Que livro escolherias?

Em “Fahrenheit 451”, Ray Bradbury criou um mundo distópico pintado de cinzento, onde os bombeiros invertiam o seu raio de acção e, em vez de apagarem fogos, eram os seus promotores, numa sociedade em que a presença de livros era negada em todas as Bibliotecas, fossem elas pessoais ou privadas.
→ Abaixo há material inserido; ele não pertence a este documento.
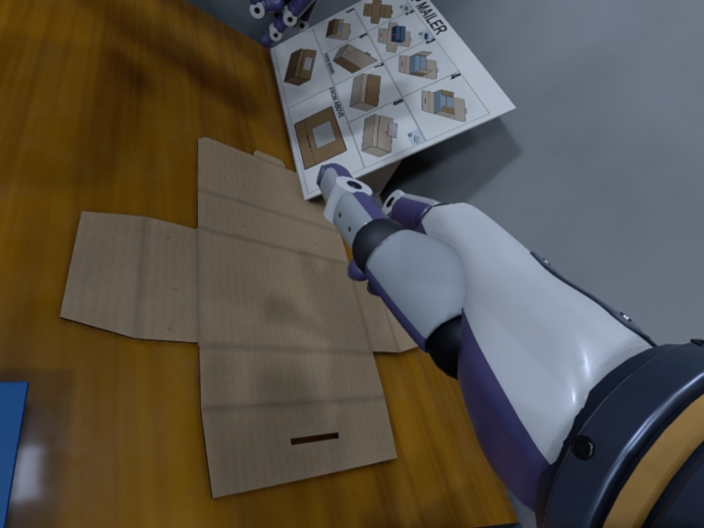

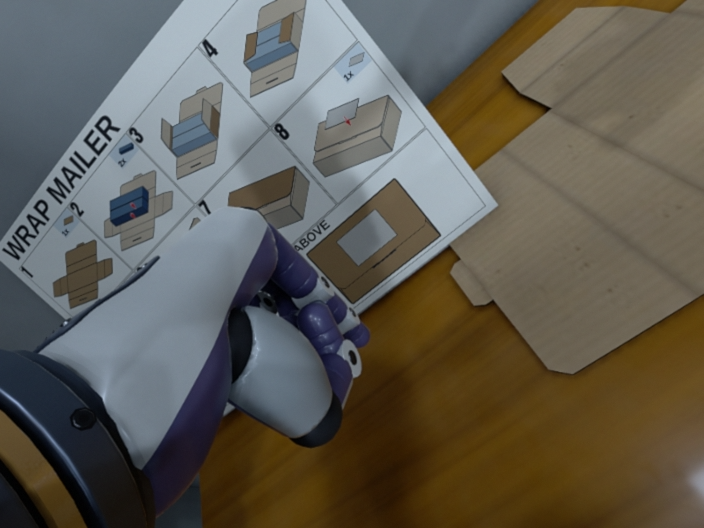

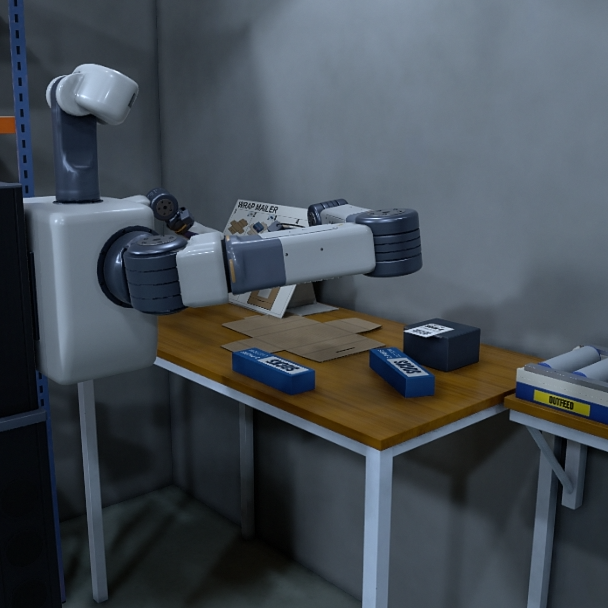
Para que os livros não desaparecessem, um grupo de resistentes decorou cada um o seu livro, fez dele a sua história, tornando possível à palavra escrita perpetuar-se através da oralidade e, sobretudo, da memória. Foi esta a grande homenagem de Bradbury à Literatura, um elogio aos livros que, através de André Letria e José Jorge Letria, nos chega com “Se eu fosse um livro” (Pato Lógico, 2014).

«Se eu fosse um livro, pediria a quem me encontrasse na rua para me levar para casa consigo». É com esta linha com ar de convite que entramos dentro deste diário confessional, onde um livro – ou um aspirante a tornar-se um deles – partilha connosco alguns dos seus desejos: não ser usado como ornamento de prateleiras, não sentir pressa de ler a palavra “fim”, não ser lido apenas por estar na moda e, desejo máximo, mudar a vida de alguém.

Com uma linguagem e ilustrações com forte carga poética, José Jorge Letria e André Letria (pai e filho) criaram um objecto com múltiplos sentidos, apenas ao alcance de quem tem pela literatura um amor profundo. E o leitor, se pudesse escolher ser um livro, qual seria?